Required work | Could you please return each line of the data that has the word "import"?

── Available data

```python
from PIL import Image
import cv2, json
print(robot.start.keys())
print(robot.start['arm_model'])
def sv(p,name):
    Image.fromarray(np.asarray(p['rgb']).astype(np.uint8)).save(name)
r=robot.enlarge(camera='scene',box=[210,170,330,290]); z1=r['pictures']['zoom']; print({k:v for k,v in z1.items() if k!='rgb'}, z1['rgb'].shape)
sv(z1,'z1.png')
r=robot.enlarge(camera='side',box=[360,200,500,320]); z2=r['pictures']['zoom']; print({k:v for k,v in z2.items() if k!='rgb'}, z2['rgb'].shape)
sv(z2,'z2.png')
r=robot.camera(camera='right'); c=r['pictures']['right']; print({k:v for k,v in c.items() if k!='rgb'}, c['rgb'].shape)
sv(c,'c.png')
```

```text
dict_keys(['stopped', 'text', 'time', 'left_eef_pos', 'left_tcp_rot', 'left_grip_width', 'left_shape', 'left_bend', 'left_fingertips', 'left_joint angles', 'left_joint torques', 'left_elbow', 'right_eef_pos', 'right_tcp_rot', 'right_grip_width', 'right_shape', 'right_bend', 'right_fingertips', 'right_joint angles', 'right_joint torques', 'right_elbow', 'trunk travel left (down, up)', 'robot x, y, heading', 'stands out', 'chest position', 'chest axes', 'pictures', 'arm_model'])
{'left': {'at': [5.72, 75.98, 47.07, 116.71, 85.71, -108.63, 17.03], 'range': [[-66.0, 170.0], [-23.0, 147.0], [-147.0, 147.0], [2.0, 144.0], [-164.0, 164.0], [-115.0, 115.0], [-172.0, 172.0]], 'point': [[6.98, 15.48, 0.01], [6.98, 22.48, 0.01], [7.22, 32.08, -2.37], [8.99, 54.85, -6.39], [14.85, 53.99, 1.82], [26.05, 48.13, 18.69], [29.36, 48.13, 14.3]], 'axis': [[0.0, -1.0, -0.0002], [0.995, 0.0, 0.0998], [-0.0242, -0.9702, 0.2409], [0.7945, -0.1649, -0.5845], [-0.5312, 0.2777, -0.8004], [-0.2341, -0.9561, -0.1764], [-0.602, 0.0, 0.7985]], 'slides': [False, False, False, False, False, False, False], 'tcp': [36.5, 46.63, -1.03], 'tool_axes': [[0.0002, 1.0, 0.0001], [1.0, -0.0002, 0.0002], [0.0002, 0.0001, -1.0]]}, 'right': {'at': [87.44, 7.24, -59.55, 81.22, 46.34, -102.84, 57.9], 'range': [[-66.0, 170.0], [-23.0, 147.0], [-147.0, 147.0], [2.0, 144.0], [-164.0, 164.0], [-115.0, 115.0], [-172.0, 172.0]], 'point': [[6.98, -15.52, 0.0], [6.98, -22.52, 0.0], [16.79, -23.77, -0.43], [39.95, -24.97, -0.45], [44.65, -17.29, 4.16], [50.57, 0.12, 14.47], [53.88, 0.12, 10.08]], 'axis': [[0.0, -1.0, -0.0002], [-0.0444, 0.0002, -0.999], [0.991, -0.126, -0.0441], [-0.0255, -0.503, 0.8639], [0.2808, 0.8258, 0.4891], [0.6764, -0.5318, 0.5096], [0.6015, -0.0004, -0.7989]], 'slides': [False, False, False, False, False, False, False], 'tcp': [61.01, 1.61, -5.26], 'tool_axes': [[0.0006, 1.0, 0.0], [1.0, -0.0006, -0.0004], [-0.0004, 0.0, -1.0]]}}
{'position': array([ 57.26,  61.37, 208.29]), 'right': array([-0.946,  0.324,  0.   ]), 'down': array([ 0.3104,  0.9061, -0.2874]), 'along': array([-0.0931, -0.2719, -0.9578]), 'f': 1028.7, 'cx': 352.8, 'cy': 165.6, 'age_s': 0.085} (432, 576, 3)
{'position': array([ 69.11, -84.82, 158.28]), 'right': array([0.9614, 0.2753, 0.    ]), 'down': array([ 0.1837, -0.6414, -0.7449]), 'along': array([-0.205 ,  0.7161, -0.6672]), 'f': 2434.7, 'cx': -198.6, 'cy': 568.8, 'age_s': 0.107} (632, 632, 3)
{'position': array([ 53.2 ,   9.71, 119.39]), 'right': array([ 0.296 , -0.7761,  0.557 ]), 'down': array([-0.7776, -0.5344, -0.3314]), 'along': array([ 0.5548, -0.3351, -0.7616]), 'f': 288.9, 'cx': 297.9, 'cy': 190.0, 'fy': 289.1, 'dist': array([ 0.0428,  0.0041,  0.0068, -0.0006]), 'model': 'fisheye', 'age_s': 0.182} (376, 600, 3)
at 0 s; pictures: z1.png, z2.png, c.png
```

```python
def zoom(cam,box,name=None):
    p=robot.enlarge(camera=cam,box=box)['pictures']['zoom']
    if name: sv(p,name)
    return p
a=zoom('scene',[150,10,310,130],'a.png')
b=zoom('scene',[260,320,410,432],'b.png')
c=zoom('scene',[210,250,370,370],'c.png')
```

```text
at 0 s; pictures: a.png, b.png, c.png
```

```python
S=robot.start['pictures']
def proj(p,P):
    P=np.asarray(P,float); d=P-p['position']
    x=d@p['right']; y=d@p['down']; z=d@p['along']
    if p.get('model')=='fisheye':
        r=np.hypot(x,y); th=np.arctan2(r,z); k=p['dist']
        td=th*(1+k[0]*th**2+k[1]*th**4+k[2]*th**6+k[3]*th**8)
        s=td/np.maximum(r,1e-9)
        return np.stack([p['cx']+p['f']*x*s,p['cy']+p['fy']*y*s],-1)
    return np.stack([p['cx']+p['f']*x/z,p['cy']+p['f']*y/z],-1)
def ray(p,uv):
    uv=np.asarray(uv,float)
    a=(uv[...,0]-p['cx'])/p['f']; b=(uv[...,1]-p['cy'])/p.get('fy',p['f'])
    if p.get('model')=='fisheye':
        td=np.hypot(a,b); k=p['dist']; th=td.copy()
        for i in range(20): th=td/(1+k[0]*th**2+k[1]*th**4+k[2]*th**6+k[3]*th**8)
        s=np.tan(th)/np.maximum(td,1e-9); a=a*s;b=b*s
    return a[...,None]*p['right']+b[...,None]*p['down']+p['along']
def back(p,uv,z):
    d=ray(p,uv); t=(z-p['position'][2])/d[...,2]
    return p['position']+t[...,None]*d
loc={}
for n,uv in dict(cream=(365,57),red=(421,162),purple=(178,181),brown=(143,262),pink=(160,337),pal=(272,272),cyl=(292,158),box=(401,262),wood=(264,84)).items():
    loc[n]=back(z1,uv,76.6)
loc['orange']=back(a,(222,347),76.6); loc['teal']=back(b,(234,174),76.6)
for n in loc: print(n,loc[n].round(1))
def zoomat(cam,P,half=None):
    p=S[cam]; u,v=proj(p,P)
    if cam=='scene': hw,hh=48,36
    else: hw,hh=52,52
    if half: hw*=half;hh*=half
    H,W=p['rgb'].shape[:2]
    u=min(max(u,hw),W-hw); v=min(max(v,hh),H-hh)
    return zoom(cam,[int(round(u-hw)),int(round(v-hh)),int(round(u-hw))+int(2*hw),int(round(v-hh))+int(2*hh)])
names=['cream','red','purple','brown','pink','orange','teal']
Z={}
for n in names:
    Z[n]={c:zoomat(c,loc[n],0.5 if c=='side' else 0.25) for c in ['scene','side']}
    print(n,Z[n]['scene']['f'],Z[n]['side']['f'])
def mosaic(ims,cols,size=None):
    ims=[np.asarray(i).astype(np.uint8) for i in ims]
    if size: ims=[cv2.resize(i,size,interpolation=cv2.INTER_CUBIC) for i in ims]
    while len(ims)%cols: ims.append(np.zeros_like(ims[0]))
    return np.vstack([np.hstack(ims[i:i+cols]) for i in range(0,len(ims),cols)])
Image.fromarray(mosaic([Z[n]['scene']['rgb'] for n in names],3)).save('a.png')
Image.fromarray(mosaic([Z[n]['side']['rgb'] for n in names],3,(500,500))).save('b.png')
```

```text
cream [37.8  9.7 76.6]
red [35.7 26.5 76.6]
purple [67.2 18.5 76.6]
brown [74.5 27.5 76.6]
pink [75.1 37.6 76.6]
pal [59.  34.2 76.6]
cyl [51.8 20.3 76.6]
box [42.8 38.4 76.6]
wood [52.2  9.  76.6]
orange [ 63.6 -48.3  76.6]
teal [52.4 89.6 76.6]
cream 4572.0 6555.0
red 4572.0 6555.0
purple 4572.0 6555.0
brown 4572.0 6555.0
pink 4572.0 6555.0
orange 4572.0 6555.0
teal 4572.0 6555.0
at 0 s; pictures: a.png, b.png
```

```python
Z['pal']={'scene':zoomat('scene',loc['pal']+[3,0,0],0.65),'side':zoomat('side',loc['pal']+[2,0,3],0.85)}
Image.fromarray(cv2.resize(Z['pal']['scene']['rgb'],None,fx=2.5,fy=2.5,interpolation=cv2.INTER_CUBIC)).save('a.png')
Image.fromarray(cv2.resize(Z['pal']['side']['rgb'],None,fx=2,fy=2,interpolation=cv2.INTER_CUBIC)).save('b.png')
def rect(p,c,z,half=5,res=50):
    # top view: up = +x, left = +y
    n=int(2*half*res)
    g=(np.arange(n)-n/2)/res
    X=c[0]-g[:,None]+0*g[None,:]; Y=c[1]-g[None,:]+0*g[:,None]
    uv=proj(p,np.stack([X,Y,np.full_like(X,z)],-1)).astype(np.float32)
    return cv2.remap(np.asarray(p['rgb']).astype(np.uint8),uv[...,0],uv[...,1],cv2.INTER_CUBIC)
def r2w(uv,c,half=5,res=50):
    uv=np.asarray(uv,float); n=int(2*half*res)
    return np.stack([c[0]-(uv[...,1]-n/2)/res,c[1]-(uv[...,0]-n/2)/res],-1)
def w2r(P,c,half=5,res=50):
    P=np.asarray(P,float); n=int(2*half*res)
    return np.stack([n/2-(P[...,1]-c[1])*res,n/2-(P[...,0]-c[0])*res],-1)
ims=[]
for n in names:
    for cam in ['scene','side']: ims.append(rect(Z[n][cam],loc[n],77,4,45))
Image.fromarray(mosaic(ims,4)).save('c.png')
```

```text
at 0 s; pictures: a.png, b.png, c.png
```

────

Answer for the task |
from PIL import Image
import cv2, json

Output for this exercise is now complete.